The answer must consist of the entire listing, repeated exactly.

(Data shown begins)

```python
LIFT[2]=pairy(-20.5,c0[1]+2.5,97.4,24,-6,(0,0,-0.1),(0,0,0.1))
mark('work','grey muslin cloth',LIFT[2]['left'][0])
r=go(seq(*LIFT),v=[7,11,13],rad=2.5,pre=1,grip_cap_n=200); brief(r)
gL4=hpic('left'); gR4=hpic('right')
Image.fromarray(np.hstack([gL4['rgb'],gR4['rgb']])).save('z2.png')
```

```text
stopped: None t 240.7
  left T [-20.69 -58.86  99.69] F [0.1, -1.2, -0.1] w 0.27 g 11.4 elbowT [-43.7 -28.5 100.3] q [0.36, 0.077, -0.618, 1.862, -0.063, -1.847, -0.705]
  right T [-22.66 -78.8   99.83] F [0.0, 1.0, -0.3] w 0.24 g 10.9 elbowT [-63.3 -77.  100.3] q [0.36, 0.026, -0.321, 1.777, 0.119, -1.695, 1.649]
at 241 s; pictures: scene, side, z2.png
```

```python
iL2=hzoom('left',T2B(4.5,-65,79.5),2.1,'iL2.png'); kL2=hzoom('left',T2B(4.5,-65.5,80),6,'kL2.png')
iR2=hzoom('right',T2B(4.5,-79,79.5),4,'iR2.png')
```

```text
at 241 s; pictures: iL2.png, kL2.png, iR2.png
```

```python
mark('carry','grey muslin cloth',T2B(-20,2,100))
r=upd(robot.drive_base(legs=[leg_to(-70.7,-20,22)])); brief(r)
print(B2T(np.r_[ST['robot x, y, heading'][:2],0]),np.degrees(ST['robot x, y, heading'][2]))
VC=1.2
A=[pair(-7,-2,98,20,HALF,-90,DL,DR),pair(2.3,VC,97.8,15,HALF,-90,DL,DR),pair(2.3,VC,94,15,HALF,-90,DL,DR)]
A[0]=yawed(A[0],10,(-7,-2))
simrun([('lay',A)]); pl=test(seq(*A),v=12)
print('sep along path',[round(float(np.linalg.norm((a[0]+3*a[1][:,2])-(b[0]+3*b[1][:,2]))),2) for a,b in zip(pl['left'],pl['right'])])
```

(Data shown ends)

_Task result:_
```python
LIFT[2]=pairy(-20.5,c0[1]+2.5,97.4,24,-6,(0,0,-0.1),(0,0,0.1))
mark('work','grey muslin cloth',LIFT[2]['left'][0])
r=go(seq(*LIFT),v=[7,11,13],rad=2.5,pre=1,grip_cap_n=200); brief(r)
gL4=hpic('left'); gR4=hpic('right')
Image.fromarray(np.hstack([gL4['rgb'],gR4['rgb']])).save('z2.png')
```

```text
stopped: None t 240.7
  left T [-20.69 -58.86  99.69] F [0.1, -1.2, -0.1] w 0.27 g 11.4 elbowT [-43.7 -28.5 100.3] q [0.36, 0.077, -0.618, 1.862, -0.063, -1.847, -0.705]
  right T [-22.66 -78.8   99.83] F [0.0, 1.0, -0.3] w 0.24 g 10.9 elbowT [-63.3 -77.  100.3] q [0.36, 0.026, -0.321, 1.777, 0.119, -1.695, 1.649]
at 241 s; pictures: scene, side, z2.png
```

```python
iL2=hzoom('left',T2B(4.5,-65,79.5),2.1,'iL2.png'); kL2=hzoom('left',T2B(4.5,-65.5,80),6,'kL2.png')
iR2=hzoom('right',T2B(4.5,-79,79.5),4,'iR2.png')
```

```text
at 241 s; pictures: iL2.png, kL2.png, iR2.png
```

```python
mark('carry','grey muslin cloth',T2B(-20,2,100))
r=upd(robot.drive_base(legs=[leg_to(-70.7,-20,22)])); brief(r)
print(B2T(np.r_[ST['robot x, y, heading'][:2],0]),np.degrees(ST['robot x, y, heading'][2]))
VC=1.2
A=[pair(-7,-2,98,20,HALF,-90,DL,DR),pair(2.3,VC,97.8,15,HALF,-90,DL,DR),pair(2.3,VC,94,15,HALF,-90,DL,DR)]
A[0]=yawed(A[0],10,(-7,-2))
simrun([('lay',A)]); pl=test(seq(*A),v=12)
print('sep along path',[round(float(np.linalg.norm((a[0]+3*a[1][:,2])-(b[0]+3*b[1][:,2]))),2) for a,b in zip(pl['left'],pl['right'])])
```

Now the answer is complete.